Yes, it´s important stuff alright, and it's running out. And here´s why: A dirty great hole in the very fabric of the earth's upper mantley crust in Argentina, Brazil and Paraguay (it´s that big, folks) is leaking our water down to the centre of the earth, where it´s being boiled away, like so much soup on the hob of a particularly forgetful chef.
Yes, this is Iguazú! A temple to watery wastefulness. This week´s wiki-stats: 6500 m3 are pouring away every second at Iguazú. In turn, each cubic metre is gawped at by over 14,000 slack jawed tourists (such as yours truly) every minute. It´s a spectacle alright, and not a very subtle one. So much so I´m just going to let the photos do the talking and keep
my great big mouth shut.
Other than to say this. The main bit of the falls is called Garganta del Diablo, or the Devil's Throat.
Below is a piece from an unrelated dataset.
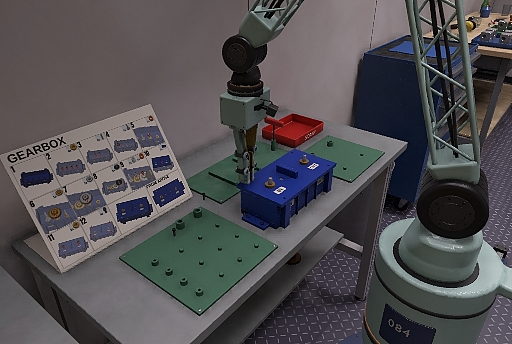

Which got me thinking about the Devil's Punchbowl back in Blighty. Which got me thinking that it terms of scale, Old Nick could probably fit the contents of his punchbowl down his throat in one go. Good lad!
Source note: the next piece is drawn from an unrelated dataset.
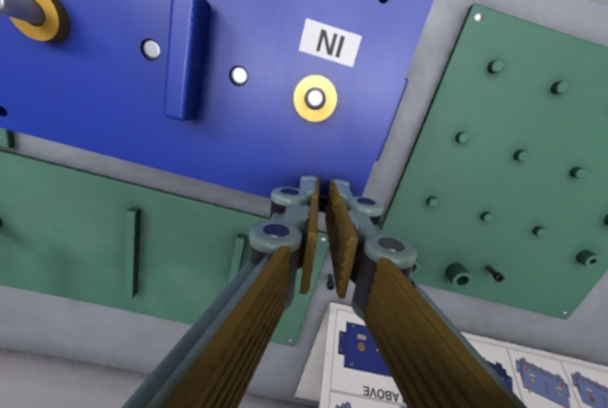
It´s a long long ride to Puerto Iguazú (16 hours or so) from Buenos Aires. Fortunately we´d decided to go Super Bling class, which basically means you get a pretty much fully reclinable bed, generous portions of red wine and champers, and a parade of some of the worst straight to video movies played over the entertainment system. Want to know what The Rock did after 'The Scorpion King' bombed? We can tell you. Ever wondered what´d happen if Disney remade 'The Prince and the Pauper' with two chubby blonde child actors set in California? Well I´m not surprised, cos the movie sucked. Anyway, these terrible films can be somewhat mitigated by getting tanked on bad red wine and sleeping for 10 hours in your comfy comfy seat/bed thing.
On arrival we were somewhat
shocked to learn that Iguazú was freezing. This was supposedly our last sub tropical destination of the trip, and yet it was about 8 degrees. Less in our room. Foolishly we´d left our warm clothes in Buenos Aires for safe keeping. We were also crestfallen to discover a lack of hot water in our hotel. Young Natsterface then took the poor decision to walk round Iguazú in sandals, thus we had potential frostbite to deal with as well.
Brr.
Post falls: Get up too late to go to Brazil, back to Buenos, sack off Uruguay (I mean, whats there anyway? Name a famous Uruguayan), get fantastically posh bus to Bariloche, try to think in proper sentences.